I feel no need to deconstruct things or examine the gears of the world. I’m not a science guy. I’m a man very comfortable with miracles. My kids in science class ask me why the magnet sticks to the refrigerator I simply say  “God.” Why is the sky blue? God.

It’s  true. Sure it may leave some details out but I have no doubt that it’s true.


Some say the word “miracle” is overused. Not me. I don’t think it’s used enough. Not nearly.


To me, sunrises and gravity are hardly surprising but miraculous nonetheless. By naming things, we too often believe we own it. It is ours now. Not God’s anymore. We’ve labeled gravity a law. We’ve named radio waves. We too casually classify God’s handiwork as science. But there are miracles all around us. The choice  is ours as to whether we  see them or not.


I know how children are made but that doesn’t make them less miraculous. Acceptance of miracles is a willingness to look past the thing-ness of everything and see God.


One of God’s great gifts to us is reason. But sometimes we use our reason to block God’s grace. We refuse to see  God’s work.


The most important question, I believe, is whether we’re willing to acknowledge the miracles around us.

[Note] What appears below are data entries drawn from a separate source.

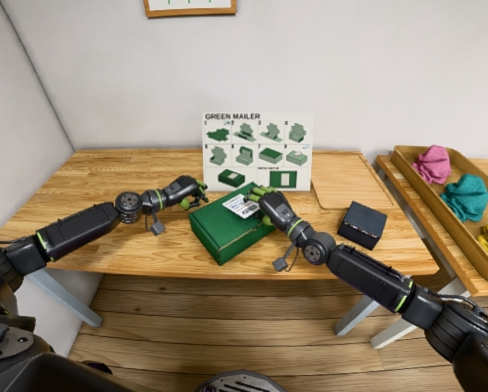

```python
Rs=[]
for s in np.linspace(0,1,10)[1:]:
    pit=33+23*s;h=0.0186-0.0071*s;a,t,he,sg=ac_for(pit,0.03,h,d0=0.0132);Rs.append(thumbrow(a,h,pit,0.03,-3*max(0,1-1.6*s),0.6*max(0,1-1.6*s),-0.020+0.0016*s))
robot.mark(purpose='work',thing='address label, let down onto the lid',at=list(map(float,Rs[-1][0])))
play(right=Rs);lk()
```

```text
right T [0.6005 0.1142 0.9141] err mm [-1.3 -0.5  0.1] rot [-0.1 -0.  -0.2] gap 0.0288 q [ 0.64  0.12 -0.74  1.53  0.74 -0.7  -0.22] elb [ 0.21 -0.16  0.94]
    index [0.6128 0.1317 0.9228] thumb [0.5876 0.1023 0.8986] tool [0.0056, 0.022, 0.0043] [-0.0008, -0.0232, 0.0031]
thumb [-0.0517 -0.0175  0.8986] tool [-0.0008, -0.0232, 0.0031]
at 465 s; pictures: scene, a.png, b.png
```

Today is the  Feast Day for Our Lady of Lourdes. Here are two wild reactions to the miracles at Lourdes by two famous people: Novelist Emile Zola, who was nominated  for the  Nobel Prize for Literature in 1901 and 1902, and Scientist Alexis Carrel, who won  the Nobel Prize for Science  in 1912.



Carrel was an avowed atheist whose work in vascular surgery landed him on the cover of Time Magazine. He  was the toast of the town.  But Carrel had a secret. He’d witnessed a miracle in Lourdes on May 28, 1902 when he met Marie Bailly, a young woman dying of tuberculosis on her way to Lourdes. Carrel diagnosed the woman himself. But upon having the waters from Lourdes poured on her abdomen Bailly was cured.


Bailly joined the Sisters of Charity and spent her life caring for the sick. But Carrel’s atheistic naturalistic  mindset refused to accept the possibility of a miracle. He was a eugenics theorist with no use for God. In 1935, Carrel even published a best-selling book advocating enforced eugenics that even complimented The Third Reich.


But Carrel couldn’t quite shake what he saw and returned to Lourdes again and again. On another trip to Lourdes Carrel saw an 18 month old child regain his sight.


Finally, after years of running from the miraculous, Carrel finally received the sacraments of the Church and died shortly after. He even wrote a book about his experience at Lourdes  which was published posthumously. The man  ran  from  grace his entire life but shortly before his death, he accepted it and became a  Catholic.



The French novelist Emile Zola, on the other hand, met a sickly woman at Lourdes who was cured. Zola, however, refused to believe what he’d seen. He chalked it up to psychosomatic illnesses. But it weighed  on his mind. He even wrote about a novel about his experience in Lourdes but in the book the character that the woman who was healed was based on died. Asked why he killed the character in his book even though he knew the woman yet lived, he said, “I don’t believe in miracles. Even if all the sick in Lourdes were cured in one moment I would not believe in them.”


We either see them or we don’t. Miracles are always there however. Miracles surround us. You don’t even have to look very hard. Reason  should not block faith but  exist along with it. God wants to be recognized by us. The rest is up to us.